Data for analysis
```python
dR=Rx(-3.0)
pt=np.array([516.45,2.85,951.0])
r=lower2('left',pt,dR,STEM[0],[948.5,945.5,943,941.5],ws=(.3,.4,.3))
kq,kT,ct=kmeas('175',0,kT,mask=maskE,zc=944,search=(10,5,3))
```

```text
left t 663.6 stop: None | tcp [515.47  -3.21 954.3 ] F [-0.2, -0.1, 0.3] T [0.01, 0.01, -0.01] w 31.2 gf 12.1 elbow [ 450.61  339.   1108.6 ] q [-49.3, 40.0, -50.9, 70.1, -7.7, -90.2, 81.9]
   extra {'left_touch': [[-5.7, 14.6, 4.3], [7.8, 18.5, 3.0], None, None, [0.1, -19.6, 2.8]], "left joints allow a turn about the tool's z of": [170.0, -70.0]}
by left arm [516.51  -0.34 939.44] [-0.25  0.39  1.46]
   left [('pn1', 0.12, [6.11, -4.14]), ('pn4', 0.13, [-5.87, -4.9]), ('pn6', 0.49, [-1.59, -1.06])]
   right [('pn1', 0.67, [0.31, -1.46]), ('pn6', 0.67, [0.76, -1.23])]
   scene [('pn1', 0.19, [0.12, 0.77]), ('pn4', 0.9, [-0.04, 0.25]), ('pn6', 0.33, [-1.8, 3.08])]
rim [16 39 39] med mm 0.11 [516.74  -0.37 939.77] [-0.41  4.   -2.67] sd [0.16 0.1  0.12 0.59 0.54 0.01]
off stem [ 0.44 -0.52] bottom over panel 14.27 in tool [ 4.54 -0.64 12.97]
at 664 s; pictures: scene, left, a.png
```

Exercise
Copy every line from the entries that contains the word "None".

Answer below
left t 663.6 stop: None | tcp [515.47  -3.21 954.3 ] F [-0.2, -0.1, 0.3] T [0.01, 0.01, -0.01] w 31.2 gf 12.1 elbow [ 450.61  339.   1108.6 ] q [-49.3, 40.0, -50.9, 70.1, -7.7, -90.2, 81.9]
   extra {'left_touch': [[-5.7, 14.6, 4.3], [7.8, 18.5, 3.0], None, None, [0.1, -19.6, 2.8]], "left joints allow a turn about the tool's z of": [170.0, -70.0]}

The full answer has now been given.